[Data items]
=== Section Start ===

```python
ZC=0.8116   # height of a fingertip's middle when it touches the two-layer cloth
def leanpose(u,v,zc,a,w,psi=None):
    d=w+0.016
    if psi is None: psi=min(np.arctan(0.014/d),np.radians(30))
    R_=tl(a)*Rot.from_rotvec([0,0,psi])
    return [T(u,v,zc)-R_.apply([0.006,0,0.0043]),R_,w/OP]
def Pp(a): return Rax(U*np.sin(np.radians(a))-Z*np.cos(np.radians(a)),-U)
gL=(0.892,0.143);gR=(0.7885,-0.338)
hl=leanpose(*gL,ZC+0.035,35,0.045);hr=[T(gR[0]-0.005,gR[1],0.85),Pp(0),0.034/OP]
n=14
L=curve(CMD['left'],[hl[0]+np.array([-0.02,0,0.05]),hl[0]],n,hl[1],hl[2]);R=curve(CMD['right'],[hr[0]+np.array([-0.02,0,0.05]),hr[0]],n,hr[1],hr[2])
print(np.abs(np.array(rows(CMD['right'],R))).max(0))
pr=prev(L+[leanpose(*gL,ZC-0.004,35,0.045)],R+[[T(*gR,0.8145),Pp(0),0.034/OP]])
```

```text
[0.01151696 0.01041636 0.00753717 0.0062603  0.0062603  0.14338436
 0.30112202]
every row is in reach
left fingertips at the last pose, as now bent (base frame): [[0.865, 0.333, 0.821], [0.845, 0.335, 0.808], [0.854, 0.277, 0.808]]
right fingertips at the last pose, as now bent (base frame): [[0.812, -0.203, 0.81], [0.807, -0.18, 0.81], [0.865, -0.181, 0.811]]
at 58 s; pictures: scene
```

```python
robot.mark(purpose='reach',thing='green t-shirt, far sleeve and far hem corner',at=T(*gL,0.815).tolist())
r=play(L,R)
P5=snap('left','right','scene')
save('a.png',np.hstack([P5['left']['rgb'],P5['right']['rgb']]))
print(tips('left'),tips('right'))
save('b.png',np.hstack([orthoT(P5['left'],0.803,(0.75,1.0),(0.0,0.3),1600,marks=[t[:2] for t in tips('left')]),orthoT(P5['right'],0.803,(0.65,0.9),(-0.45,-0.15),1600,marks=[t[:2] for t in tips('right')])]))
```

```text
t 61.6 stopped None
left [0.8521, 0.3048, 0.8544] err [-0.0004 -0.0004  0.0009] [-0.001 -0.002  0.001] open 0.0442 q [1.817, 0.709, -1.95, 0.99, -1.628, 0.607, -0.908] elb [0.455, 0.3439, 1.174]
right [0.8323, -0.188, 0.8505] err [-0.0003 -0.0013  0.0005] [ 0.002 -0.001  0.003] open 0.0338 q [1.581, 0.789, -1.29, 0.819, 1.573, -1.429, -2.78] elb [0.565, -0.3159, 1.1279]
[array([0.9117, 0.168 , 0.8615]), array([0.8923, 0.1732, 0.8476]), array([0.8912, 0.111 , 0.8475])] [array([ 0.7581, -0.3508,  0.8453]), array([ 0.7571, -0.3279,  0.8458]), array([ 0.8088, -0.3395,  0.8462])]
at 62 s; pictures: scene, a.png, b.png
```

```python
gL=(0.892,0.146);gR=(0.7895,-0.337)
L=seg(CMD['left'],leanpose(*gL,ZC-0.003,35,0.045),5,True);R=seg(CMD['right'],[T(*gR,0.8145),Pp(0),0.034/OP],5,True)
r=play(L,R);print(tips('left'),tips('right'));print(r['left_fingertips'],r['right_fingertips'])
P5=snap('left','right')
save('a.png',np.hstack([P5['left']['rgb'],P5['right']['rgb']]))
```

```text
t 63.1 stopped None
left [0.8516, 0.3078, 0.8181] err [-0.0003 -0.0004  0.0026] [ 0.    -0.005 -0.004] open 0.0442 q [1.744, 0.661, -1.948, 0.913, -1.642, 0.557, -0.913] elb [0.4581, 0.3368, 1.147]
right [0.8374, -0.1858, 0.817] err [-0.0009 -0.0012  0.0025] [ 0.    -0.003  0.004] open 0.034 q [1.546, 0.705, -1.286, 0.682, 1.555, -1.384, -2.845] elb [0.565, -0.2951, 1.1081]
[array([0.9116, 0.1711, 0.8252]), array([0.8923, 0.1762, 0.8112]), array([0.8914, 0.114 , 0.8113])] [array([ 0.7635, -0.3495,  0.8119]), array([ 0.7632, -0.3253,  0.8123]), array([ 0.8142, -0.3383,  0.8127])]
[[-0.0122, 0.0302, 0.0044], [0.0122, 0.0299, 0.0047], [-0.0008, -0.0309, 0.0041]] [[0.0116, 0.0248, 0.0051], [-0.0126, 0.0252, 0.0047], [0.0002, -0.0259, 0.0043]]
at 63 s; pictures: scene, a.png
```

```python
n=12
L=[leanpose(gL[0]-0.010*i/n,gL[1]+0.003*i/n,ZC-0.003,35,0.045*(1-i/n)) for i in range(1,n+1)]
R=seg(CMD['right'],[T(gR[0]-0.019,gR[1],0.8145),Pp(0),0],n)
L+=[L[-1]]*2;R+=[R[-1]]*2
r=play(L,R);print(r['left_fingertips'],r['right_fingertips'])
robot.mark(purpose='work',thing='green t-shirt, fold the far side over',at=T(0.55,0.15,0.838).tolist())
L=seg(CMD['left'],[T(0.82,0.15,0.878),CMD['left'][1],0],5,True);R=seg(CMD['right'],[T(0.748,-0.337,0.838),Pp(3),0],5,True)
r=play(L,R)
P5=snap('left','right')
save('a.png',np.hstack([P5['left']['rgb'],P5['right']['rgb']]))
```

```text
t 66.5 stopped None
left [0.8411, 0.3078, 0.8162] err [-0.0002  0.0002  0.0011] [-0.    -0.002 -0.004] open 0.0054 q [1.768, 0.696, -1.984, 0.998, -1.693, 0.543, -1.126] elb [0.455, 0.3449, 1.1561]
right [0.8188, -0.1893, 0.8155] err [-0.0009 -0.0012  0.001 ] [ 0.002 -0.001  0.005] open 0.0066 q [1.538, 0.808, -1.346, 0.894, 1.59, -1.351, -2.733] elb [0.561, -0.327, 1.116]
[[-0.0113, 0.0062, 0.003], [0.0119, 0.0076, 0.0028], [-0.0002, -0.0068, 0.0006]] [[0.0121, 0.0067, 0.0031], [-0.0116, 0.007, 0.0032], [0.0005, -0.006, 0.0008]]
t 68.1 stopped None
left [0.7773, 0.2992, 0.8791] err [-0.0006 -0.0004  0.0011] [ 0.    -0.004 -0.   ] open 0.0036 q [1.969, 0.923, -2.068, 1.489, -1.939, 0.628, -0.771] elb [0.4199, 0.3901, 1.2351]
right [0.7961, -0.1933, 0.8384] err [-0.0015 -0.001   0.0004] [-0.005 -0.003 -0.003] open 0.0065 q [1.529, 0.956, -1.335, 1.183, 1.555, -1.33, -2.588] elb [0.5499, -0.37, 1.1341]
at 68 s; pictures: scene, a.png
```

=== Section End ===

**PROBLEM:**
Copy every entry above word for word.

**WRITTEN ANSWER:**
```python
ZC=0.8116   # height of a fingertip's middle when it touches the two-layer cloth
def leanpose(u,v,zc,a,w,psi=None):
    d=w+0.016
    if psi is None: psi=min(np.arctan(0.014/d),np.radians(30))
    R_=tl(a)*Rot.from_rotvec([0,0,psi])
    return [T(u,v,zc)-R_.apply([0.006,0,0.0043]),R_,w/OP]
def Pp(a): return Rax(U*np.sin(np.radians(a))-Z*np.cos(np.radians(a)),-U)
gL=(0.892,0.143);gR=(0.7885,-0.338)
hl=leanpose(*gL,ZC+0.035,35,0.045);hr=[T(gR[0]-0.005,gR[1],0.85),Pp(0),0.034/OP]
n=14
L=curve(CMD['left'],[hl[0]+np.array([-0.02,0,0.05]),hl[0]],n,hl[1],hl[2]);R=curve(CMD['right'],[hr[0]+np.array([-0.02,0,0.05]),hr[0]],n,hr[1],hr[2])
print(np.abs(np.array(rows(CMD['right'],R))).max(0))
pr=prev(L+[leanpose(*gL,ZC-0.004,35,0.045)],R+[[T(*gR,0.8145),Pp(0),0.034/OP]])
```

```text
[0.01151696 0.01041636 0.00753717 0.0062603  0.0062603  0.14338436
 0.30112202]
every row is in reach
left fingertips at the last pose, as now bent (base frame): [[0.865, 0.333, 0.821], [0.845, 0.335, 0.808], [0.854, 0.277, 0.808]]
right fingertips at the last pose, as now bent (base frame): [[0.812, -0.203, 0.81], [0.807, -0.18, 0.81], [0.865, -0.181, 0.811]]
at 58 s; pictures: scene
```

```python
robot.mark(purpose='reach',thing='green t-shirt, far sleeve and far hem corner',at=T(*gL,0.815).tolist())
r=play(L,R)
P5=snap('left','right','scene')
save('a.png',np.hstack([P5['left']['rgb'],P5['right']['rgb']]))
print(tips('left'),tips('right'))
save('b.png',np.hstack([orthoT(P5['left'],0.803,(0.75,1.0),(0.0,0.3),1600,marks=[t[:2] for t in tips('left')]),orthoT(P5['right'],0.803,(0.65,0.9),(-0.45,-0.15),1600,marks=[t[:2] for t in tips('right')])]))
```

```text
t 61.6 stopped None
left [0.8521, 0.3048, 0.8544] err [-0.0004 -0.0004  0.0009] [-0.001 -0.002  0.001] open 0.0442 q [1.817, 0.709, -1.95, 0.99, -1.628, 0.607, -0.908] elb [0.455, 0.3439, 1.174]
right [0.8323, -0.188, 0.8505] err [-0.0003 -0.0013  0.0005] [ 0.002 -0.001  0.003] open 0.0338 q [1.581, 0.789, -1.29, 0.819, 1.573, -1.429, -2.78] elb [0.565, -0.3159, 1.1279]
[array([0.9117, 0.168 , 0.8615]), array([0.8923, 0.1732, 0.8476]), array([0.8912, 0.111 , 0.8475])] [array([ 0.7581, -0.3508,  0.8453]), array([ 0.7571, -0.3279,  0.8458]), array([ 0.8088, -0.3395,  0.8462])]
at 62 s; pictures: scene, a.png, b.png
```

```python
gL=(0.892,0.146);gR=(0.7895,-0.337)
L=seg(CMD['left'],leanpose(*gL,ZC-0.003,35,0.045),5,True);R=seg(CMD['right'],[T(*gR,0.8145),Pp(0),0.034/OP],5,True)
r=play(L,R);print(tips('left'),tips('right'));print(r['left_fingertips'],r['right_fingertips'])
P5=snap('left','right')
save('a.png',np.hstack([P5['left']['rgb'],P5['right']['rgb']]))
```

```text
t 63.1 stopped None
left [0.8516, 0.3078, 0.8181] err [-0.0003 -0.0004  0.0026] [ 0.    -0.005 -0.004] open 0.0442 q [1.744, 0.661, -1.948, 0.913, -1.642, 0.557, -0.913] elb [0.4581, 0.3368, 1.147]
right [0.8374, -0.1858, 0.817] err [-0.0009 -0.0012  0.0025] [ 0.    -0.003  0.004] open 0.034 q [1.546, 0.705, -1.286, 0.682, 1.555, -1.384, -2.845] elb [0.565, -0.2951, 1.1081]
[array([0.9116, 0.1711, 0.8252]), array([0.8923, 0.1762, 0.8112]), array([0.8914, 0.114 , 0.8113])] [array([ 0.7635, -0.3495,  0.8119]), array([ 0.7632, -0.3253,  0.8123]), array([ 0.8142, -0.3383,  0.8127])]
[[-0.0122, 0.0302, 0.0044], [0.0122, 0.0299, 0.0047], [-0.0008, -0.0309, 0.0041]] [[0.0116, 0.0248, 0.0051], [-0.0126, 0.0252, 0.0047], [0.0002, -0.0259, 0.0043]]
at 63 s; pictures: scene, a.png
```

```python
n=12
L=[leanpose(gL[0]-0.010*i/n,gL[1]+0.003*i/n,ZC-0.003,35,0.045*(1-i/n)) for i in range(1,n+1)]
R=seg(CMD['right'],[T(gR[0]-0.019,gR[1],0.8145),Pp(0),0],n)
L+=[L[-1]]*2;R+=[R[-1]]*2
r=play(L,R);print(r['left_fingertips'],r['right_fingertips'])
robot.mark(purpose='work',thing='green t-shirt, fold the far side over',at=T(0.55,0.15,0.838).tolist())
L=seg(CMD['left'],[T(0.82,0.15,0.878),CMD['left'][1],0],5,True);R=seg(CMD['right'],[T(0.748,-0.337,0.838),Pp(3),0],5,True)
r=play(L,R)
P5=snap('left','right')
save('a.png',np.hstack([P5['left']['rgb'],P5['right']['rgb']]))
```

```text
t 66.5 stopped None
left [0.8411, 0.3078, 0.8162] err [-0.0002  0.0002  0.0011] [-0.    -0.002 -0.004] open 0.0054 q [1.768, 0.696, -1.984, 0.998, -1.693, 0.543, -1.126] elb [0.455, 0.3449, 1.1561]
right [0.8188, -0.1893, 0.8155] err [-0.0009 -0.0012  0.001 ] [ 0.002 -0.001  0.005] open 0.0066 q [1.538, 0.808, -1.346, 0.894, 1.59, -1.351, -2.733] elb [0.561, -0.327, 1.116]
[[-0.0113, 0.0062, 0.003], [0.0119, 0.0076, 0.0028], [-0.0002, -0.0068, 0.0006]] [[0.0121, 0.0067, 0.0031], [-0.0116, 0.007, 0.0032], [0.0005, -0.006, 0.0008]]
t 68.1 stopped None
left [0.7773, 0.2992, 0.8791] err [-0.0006 -0.0004  0.0011] [ 0.    -0.004 -0.   ] open 0.0036 q [1.969, 0.923, -2.068, 1.489, -1.939, 0.628, -0.771] elb [0.4199, 0.3901, 1.2351]
right [0.7961, -0.1933, 0.8384] err [-0.0015 -0.001   0.0004] [-0.005 -0.003 -0.003] open 0.0065 q [1.529, 0.956, -1.335, 1.183, 1.555, -1.33, -2.588] elb [0.5499, -0.37, 1.1341]
at 68 s; pictures: scene, a.png
```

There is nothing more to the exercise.